Шрифт:
Закладка:
Луна отступила еще дальше. Она начала поворачиваться вокруг своей полярной оси, превращаясь в твердую серебристую сферу. Затем она отклонилась в сторону, возвращаясь на орбиту, которую покинула во время погони. Ниже виднелись еще несколько слоев лун, но они не проявляли никакого интереса к кораблю. У Кану было достаточно энергии, чтобы избежать слишком близкого сближения с любой из этих лун, но недостаточно, чтобы остановить падение "Ледокола" к верхним слоям атмосферы.
В голове у него звенело, как в колоколе. Он все еще был полон Ужаса. Теперь он знал, что это была не столько эмоция ужаса, сколько очень специфический вид ужасающего знания, запечатлевшегося в его сознании с неизгладимой силой истины. Он все еще мог чувствовать его доводы, звучащие как послеобеденный звон. Он посмотрел на свою собственную руку, восхищаясь ею так, словно видел ее впервые. Он знал, что это такое: инструмент направленного разума, продолжение его самого, средство, с помощью которого такое существо, как он, может делать все, что угодно. Двигать землю, двигать воду, двигать звезды, их бесчисленное множество, чувствовать, как они блестящим каскадом пробегают между его пальцами, как маленькие песчинки алмазного песка.

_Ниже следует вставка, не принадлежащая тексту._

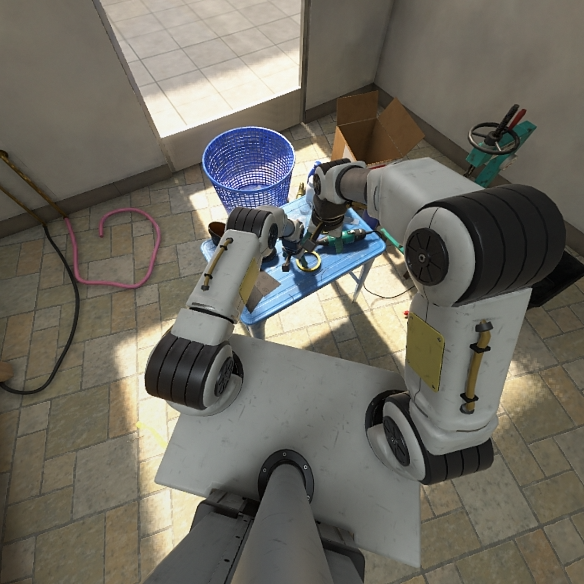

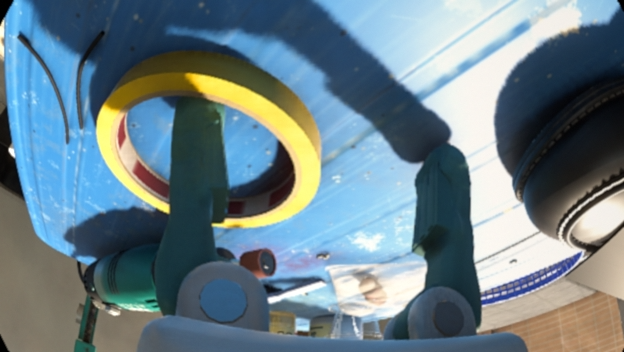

И знал, что все это бесполезно, что ни одно действие не имеет окончательных последствий, что все лучшее и худшее, каким он мог бы быть, будет забыто; что в белый миг забвения даже тот факт, что он существовал, тот факт, что он оставил мельчайший след в творении, будет забыт. потерян.
Как и все остальное.
Он все еще был с Ниссой. Когда они проходили мимо одного из воздушных шлюзов "Ледокола", молча и без предварительного обмена мнениями, они оба замедлили шаг и посмотрели на шлюз, думая о пустоте за ним, обещании немедленного аннулирования. Он мог бы отбросить свой шлем в сторону, войти в этот шлюз, выпустить воздух и жизнь из своих легких.
Однажды он уже пытался покончить с собой на "Ледоколе", но эта попытка самоубийства была вызвана отчаянием, он видел в своей смерти единственное, что могло остановить Дакоту и в то же время не подвергать опасности спящих. Он пришел к решению покончить с собой только как к кульминации мрачных расчетов, а не потому, что устал от жизни или искал какого-либо освобождения в смерти. Жизнь не переставала удивлять его; он еще не был готов отказаться от нее без веской причины.
Теперь все было по-другому. Его смерть мало повлияла бы на их шансы и уж точно не улучшила бы их. Точно так же у него не было никакой непосредственной и неотложной внешней причины для самоубийства.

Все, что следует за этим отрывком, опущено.